Attorney-General v Riley

 

[2019] QSC 166

SUPREME COURT OF QUEENSLAND

CITATION:

Attorney-General (Qld) v Riley [2019] QSC 166

PARTIES:

ATTORNEY-GENERAL FOR THE STATE OF QUEENSLAND

(applicant)

v

KANE LOUIS RILEY

(respondent)

FILE NO:

BS2356 of 2019

DIVISION:

Trial Division

PROCEEDING:

Application for division 3 order

DELIVERED ON:

1 July 2019 (ex tempore)

DELIVERED AT:

Brisbane

HEARING DATE:

1 July 2019

JUDGE:

Mullins J

ORDER:

Order in terms of the draft initialled by Mullins J and placed with the file.

CATCHWORDS:

CRIMINAL LAW – SENTENCE – SENTENCING ORDERS – ORDERS AND DECLARATIONS RELATING TO SERIOUS OR VIOLENT OFFENDERS OR DANGEROUS SEXUAL OFFENDERS – GENERALLY – where respondent currently serving a term of imprisonment for sexual offences involving children – application for orders pursuant to s 13 Dangerous Prisoners (Sexual Offenders) Act 2003 (Qld) – whether the respondent is a serious danger to the community in the absence of a division 3 order – whether a supervision order rather than a continuing detention order can ensure adequate protection of the community – whether the appropriate period for the supervision order is five years or seven years

Dangerous Prisoners (Sexual Offenders) Act 2003 (Qld), s 13

COUNSEL:

M A Maloney for the applicant

C Reid for the respondent

SOLICITORS:

G R Cooper, Crown Solicitor for the applicant

Legal Aid Queensland for the respondent

HER HONOUR: Mr Riley is 23 years old.  He is currently serving a sentence of four years’ imprisonment, which was imposed on 1 September 2015 for maintaining an unlawful relationship with a child.  One the same date, he was sentenced to shorter concurrent sentences for five counts of carnal knowledge of children under 16 years and attempts, two counts of indecent treatment of children under 16 years, two counts of indecent treatment of a child under 16 (procure to commit), one count of use a carriage service to solicit child pornography material, one count of use a carriage service to cause child pornography material to be transmitted to self, one count of possessing child exploitation material and one count of grooming child under 16 years with intent to procure engagement in a sexual act.  Mr Riley’s full-time discharge date is 11 July 2019. 

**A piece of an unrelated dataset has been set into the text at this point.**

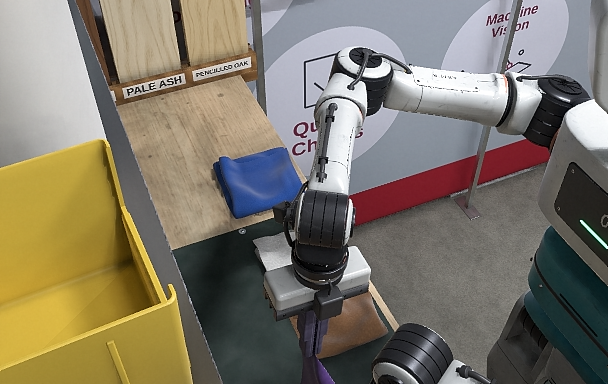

The applicant seeks orders pursuant to section 13 of the Dangerous Prisoners (Sexual Offenders) Act 2003  (the Act) and relies for that purpose on psychiatric assessments of Mr Riley undertaken by Dr Timmins, Dr Arthur and Dr Beech.  Each of those psychiatrists is of the view that Mr Riley’s unmodified risk of sexual re-offence in the community is high, but that the imposition of a supervision order would reduce that risk.  The psychiatrists vary in their opinions as to where the level of the reduction of the risk is between low and moderate.  The applicant acknowledges appropriately that the evidence in this case supports the finding that the respondent is a serious danger to the community in the absence of a division 3 order under the Act and that the adequate protection of the community can be ensured by the making of a supervision order.  Mr Riley accepts that the Court could be satisfied he is a serious danger to the community in the absence of a division 3 order.  A decision is required, however, on the length of the supervision order.  The parties are otherwise in agreement as to the terms of the supervision order. 

It is submitted on behalf of Mr Riley the period of the order should be no less than five years, which is the statutory minimum for a supervision order.  Dr Beech considered that a supervision order of five years would be sufficient, as if Mr Riley was going to reoffend against age-inappropriate girls, it would occur early after release.  Dr Timmins was originally of the view that the order should be for 10 years,  but ultimately accepted that it should be longer than five years and that seven years would be sufficient.  Dr Arthur is of the view that an order for seven years would be appropriate.  Ms Maloney of counsel, on behalf of the applicant, therefore submits that the term of the supervision order should be at least seven years. 

The details of the sexual offending that is the subject of the sentences presently being served by Mr Riley are set out at length in the material relied upon by the applicant for the purpose of this application.  The hallmark of the offending is that the female victims ranged in age between 12 and 14 years old.  Even though Mr Riley did have age-appropriate relationships at times, it appears he preferred the power and control he could exercise over younger girls. 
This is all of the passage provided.